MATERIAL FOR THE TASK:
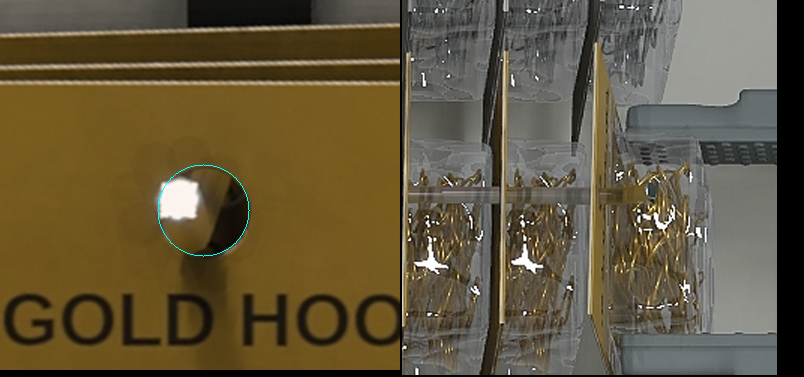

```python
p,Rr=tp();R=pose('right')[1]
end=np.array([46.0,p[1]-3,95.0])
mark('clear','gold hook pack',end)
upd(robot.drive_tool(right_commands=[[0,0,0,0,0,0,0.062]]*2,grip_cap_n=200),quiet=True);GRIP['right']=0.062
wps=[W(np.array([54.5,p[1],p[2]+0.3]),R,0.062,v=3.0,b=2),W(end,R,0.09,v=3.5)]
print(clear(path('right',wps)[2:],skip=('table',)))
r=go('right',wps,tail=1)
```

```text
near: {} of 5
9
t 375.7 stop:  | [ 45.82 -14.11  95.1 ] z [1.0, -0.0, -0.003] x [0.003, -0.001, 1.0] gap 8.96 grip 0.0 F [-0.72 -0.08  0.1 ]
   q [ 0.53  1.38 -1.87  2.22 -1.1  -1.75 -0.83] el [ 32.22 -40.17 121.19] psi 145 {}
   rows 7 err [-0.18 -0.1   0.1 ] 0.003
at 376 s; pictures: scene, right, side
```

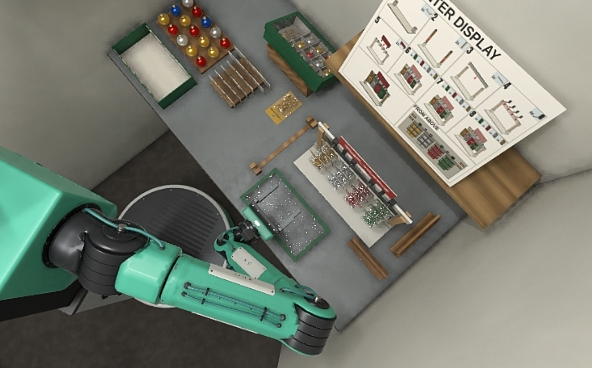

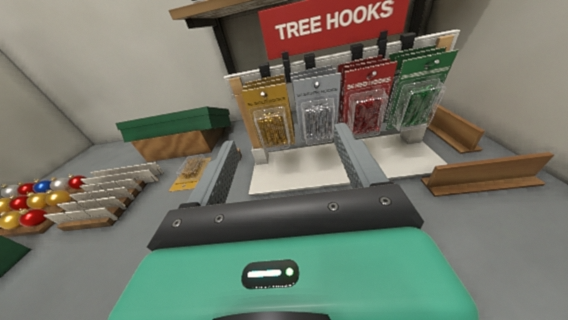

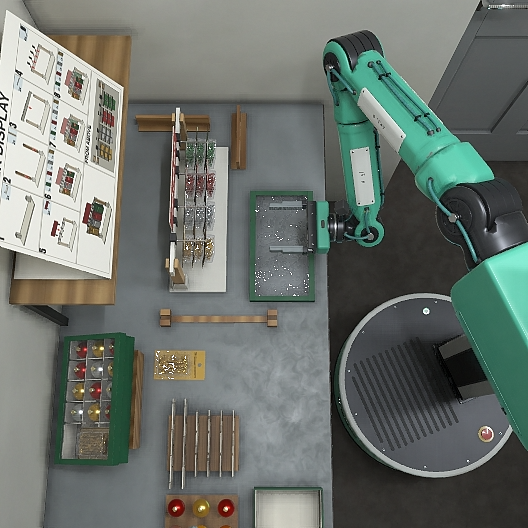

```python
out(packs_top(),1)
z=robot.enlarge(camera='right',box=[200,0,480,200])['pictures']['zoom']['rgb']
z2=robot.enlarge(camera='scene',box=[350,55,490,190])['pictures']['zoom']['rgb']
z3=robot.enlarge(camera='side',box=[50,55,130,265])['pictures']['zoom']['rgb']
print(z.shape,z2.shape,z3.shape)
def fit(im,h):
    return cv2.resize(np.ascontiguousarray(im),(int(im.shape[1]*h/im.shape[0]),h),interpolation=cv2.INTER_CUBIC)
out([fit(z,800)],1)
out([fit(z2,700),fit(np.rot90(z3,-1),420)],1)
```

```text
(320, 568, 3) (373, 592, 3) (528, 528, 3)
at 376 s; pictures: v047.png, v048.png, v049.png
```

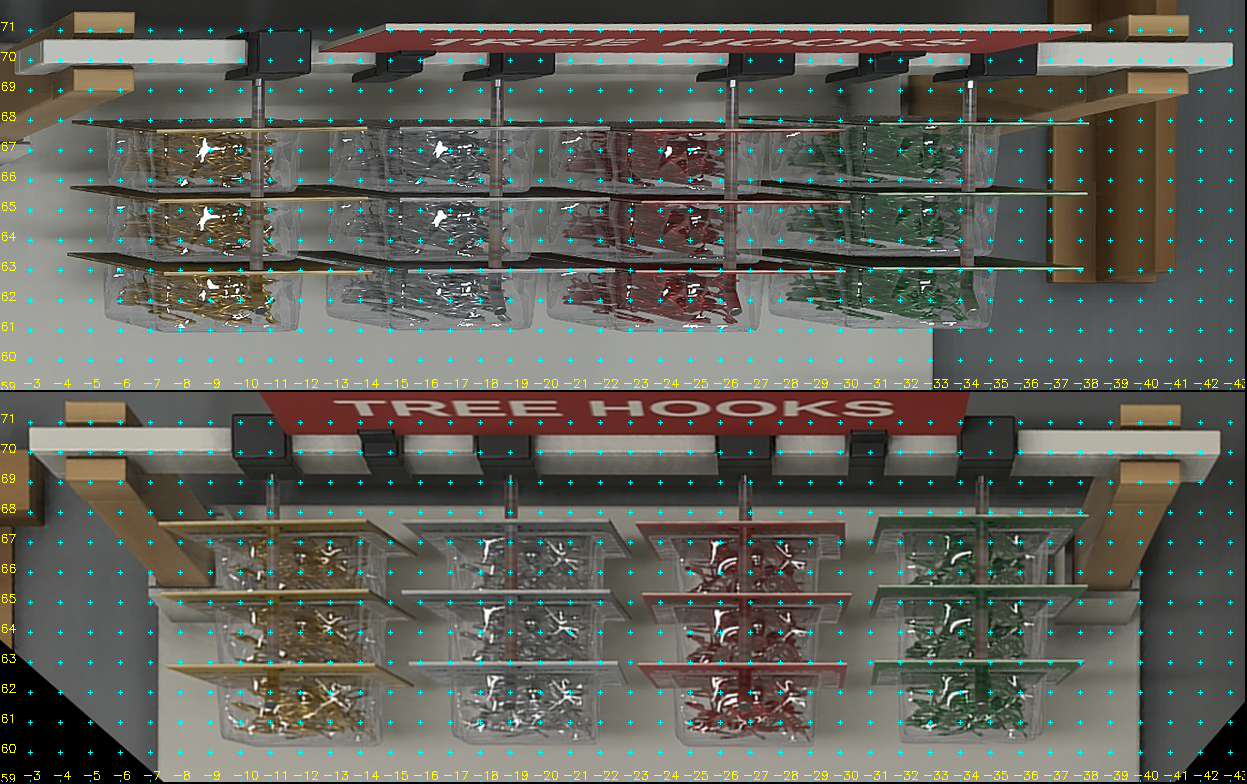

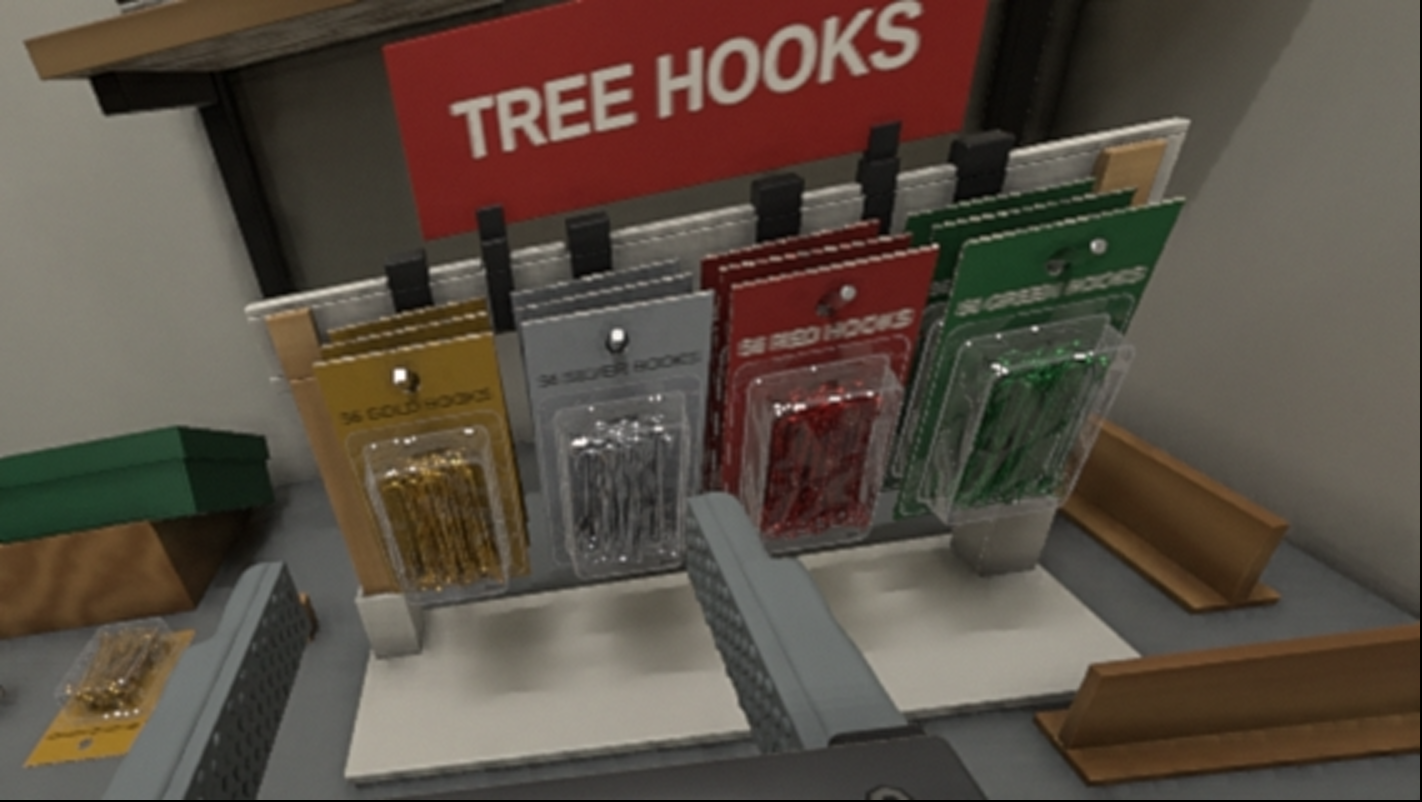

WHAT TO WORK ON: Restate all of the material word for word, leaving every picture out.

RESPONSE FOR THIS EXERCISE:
```python
p,Rr=tp();R=pose('right')[1]
end=np.array([46.0,p[1]-3,95.0])
mark('clear','gold hook pack',end)
upd(robot.drive_tool(right_commands=[[0,0,0,0,0,0,0.062]]*2,grip_cap_n=200),quiet=True);GRIP['right']=0.062
wps=[W(np.array([54.5,p[1],p[2]+0.3]),R,0.062,v=3.0,b=2),W(end,R,0.09,v=3.5)]
print(clear(path('right',wps)[2:],skip=('table',)))
r=go('right',wps,tail=1)
```

```text
near: {} of 5
9
t 375.7 stop:  | [ 45.82 -14.11  95.1 ] z [1.0, -0.0, -0.003] x [0.003, -0.001, 1.0] gap 8.96 grip 0.0 F [-0.72 -0.08  0.1 ]
   q [ 0.53  1.38 -1.87  2.22 -1.1  -1.75 -0.83] el [ 32.22 -40.17 121.19] psi 145 {}
   rows 7 err [-0.18 -0.1   0.1 ] 0.003
at 376 s; pictures: scene, right, side
```




```python
out(packs_top(),1)
z=robot.enlarge(camera='right',box=[200,0,480,200])['pictures']['zoom']['rgb']
z2=robot.enlarge(camera='scene',box=[350,55,490,190])['pictures']['zoom']['rgb']
z3=robot.enlarge(camera='side',box=[50,55,130,265])['pictures']['zoom']['rgb']
print(z.shape,z2.shape,z3.shape)
def fit(im,h):
    return cv2.resize(np.ascontiguousarray(im),(int(im.shape[1]*h/im.shape[0]),h),interpolation=cv2.INTER_CUBIC)
out([fit(z,800)],1)
out([fit(z2,700),fit(np.rot90(z3,-1),420)],1)
```

```text
(320, 568, 3) (373, 592, 3) (528, 528, 3)
at 376 s; pictures: v047.png, v048.png, v049.png
```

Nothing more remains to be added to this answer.